How might such networks have arisen (and persisted) in the pools of random RNA chains generated on the early Earth? In the present study, all members of the pool are derived from a set of 'prefabricated' fragments of the Azoarcus ribozyme. It will be important to determine how cooperative RNA networks perform in the presence of many unrelated and potentially interfering RNAs, and how much sequence variation within the Azoarcus fragments can be tolerated before self-assembly is abolished. The present work is encouraging in this respect, as it shows that limited sequence diversity in the three-member system yielded better assembly than defined fragments, demonstrating that some sequence variation can be harnessed for gains in efficiency.

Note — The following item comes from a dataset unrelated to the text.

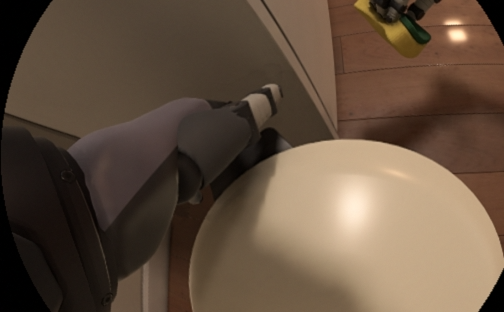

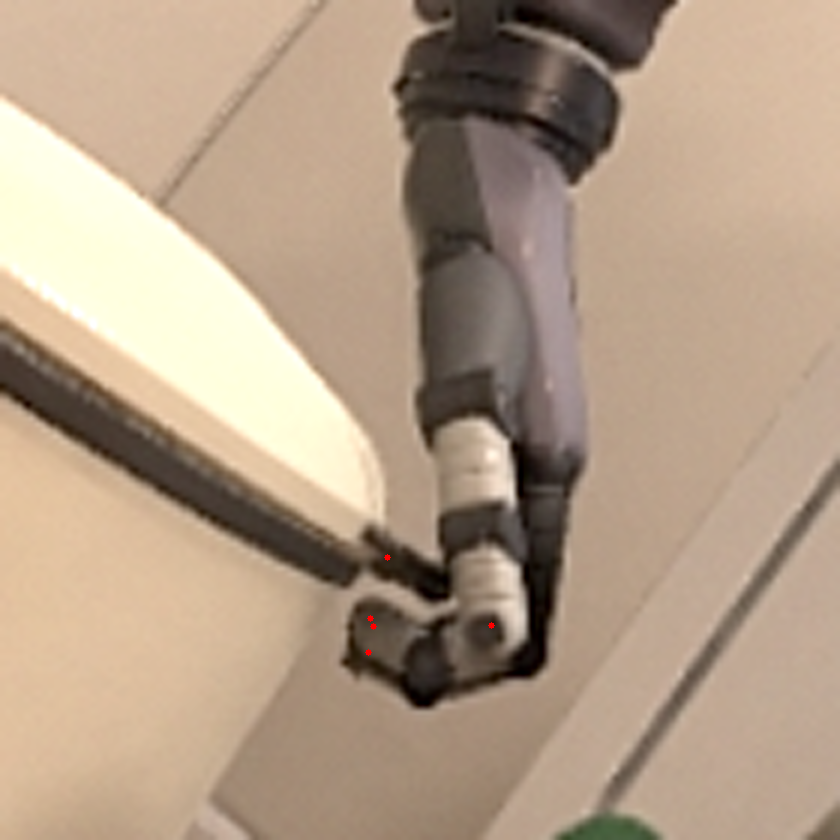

Comparison with an earlier two-component system, in which two ribozymes catalysed each other's synthesis from a mixture of four fragments⁶, is illustrative. This system displayed exponential self-replication and, when seeded with fragments of defined sequence variation, yielded a diverse pool of recombinant molecules, some of which were more efficient replicators than the initial ones. Thus, such molecular systems can harness the powerful evolutionary potential of recombination to reassort themselves into more active replicators. Vaidya and colleagues' use of a ribozyme system that had a larger degree of freedom in the choice of assembly partners has now enabled networks to develop beyond this two-component system.

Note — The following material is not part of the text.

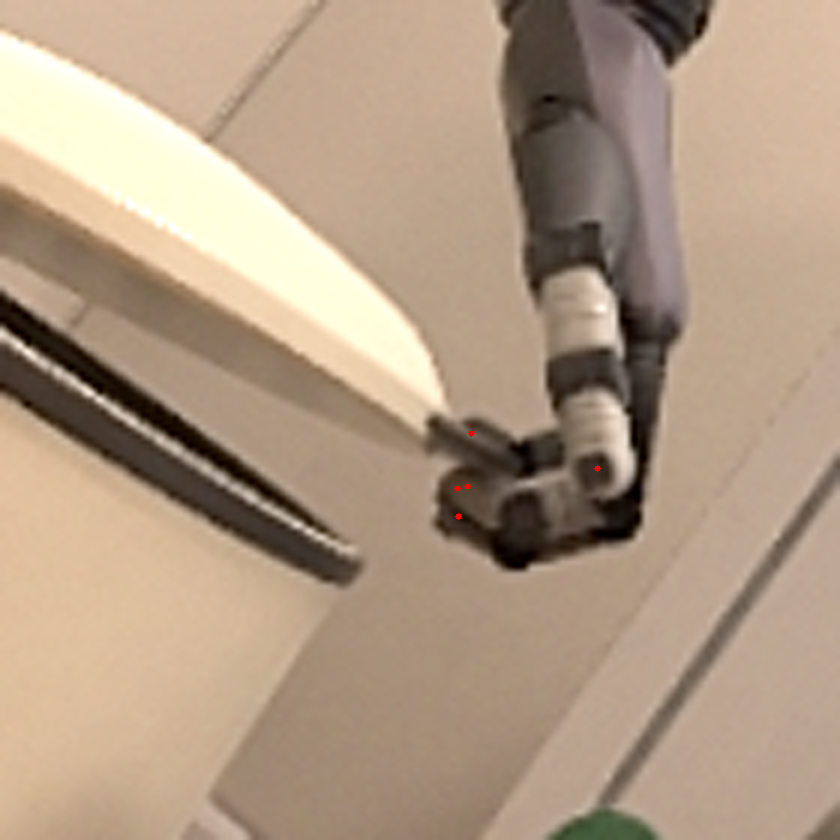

However, the need for defined RNA components is likely to constrain the evolutionary potential of such systems, because recombinants are unable to break away from the prescribed component structure. A more general capacity for self-replication and evolution would require a different type of system that has the ability to copy genetic information — akin to present-day biology, in which RNA or DNA sequences are replicated by polymerase enzymes 'letter by letter' from monomer units. Although RNA-polymerizing ribozymes have been described⁷, their activity falls short of self-replication, despite recent improvements⁸.

The excursions into 'molecular ecology' described by Vaidya et al. suggest that cooperative networks might be designed to harness the best of both types of system, if synthesis of short RNAs by polymerizing ribozymes could be coupled to a ribozyme system capable of self-assembly⁹. Such networks might outperform replicators that go it alone, and exploit recombination to resist the gradual accumulation of harmful mutations¹⁰ and the concomitant deterioration of the encoded genetic information. Finally, complete covalent assembly might not be essential for higher-order functions such as molecular kin recognition and polymerizing activities. Indeed, non-covalent assembly of multiple RNA chains into functional complexes has precedents in modern-day biology, notably the ribosome, a large complex of multiple RNA and protein chains, which catalyses protein synthesis and may date back to the RNA world.

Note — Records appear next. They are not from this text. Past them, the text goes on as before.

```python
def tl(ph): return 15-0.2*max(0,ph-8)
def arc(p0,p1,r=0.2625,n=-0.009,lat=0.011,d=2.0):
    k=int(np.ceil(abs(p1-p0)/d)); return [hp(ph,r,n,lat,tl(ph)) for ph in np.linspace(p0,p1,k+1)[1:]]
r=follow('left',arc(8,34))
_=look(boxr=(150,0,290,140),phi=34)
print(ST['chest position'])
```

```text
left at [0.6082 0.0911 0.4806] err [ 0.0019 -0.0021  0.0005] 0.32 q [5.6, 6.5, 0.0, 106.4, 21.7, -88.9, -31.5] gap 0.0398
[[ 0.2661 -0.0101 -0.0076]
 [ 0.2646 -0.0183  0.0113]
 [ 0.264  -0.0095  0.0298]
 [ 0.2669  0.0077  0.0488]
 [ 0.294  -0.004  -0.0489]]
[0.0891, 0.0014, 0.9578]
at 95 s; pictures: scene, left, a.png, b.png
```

The precise molecular events that led to the origin of life on Earth are likely to be lost in time, but science can construct molecular 'doppelgängers' of the ancestral molecules and explore the plausibility of different ways in which the transition from prebiotic to biotic matter might have occurred. Vaidya and colleagues make a persuasive case for the benefits of cooperation even at this nascent stage of life. The first genes may not have been so selfish, after all.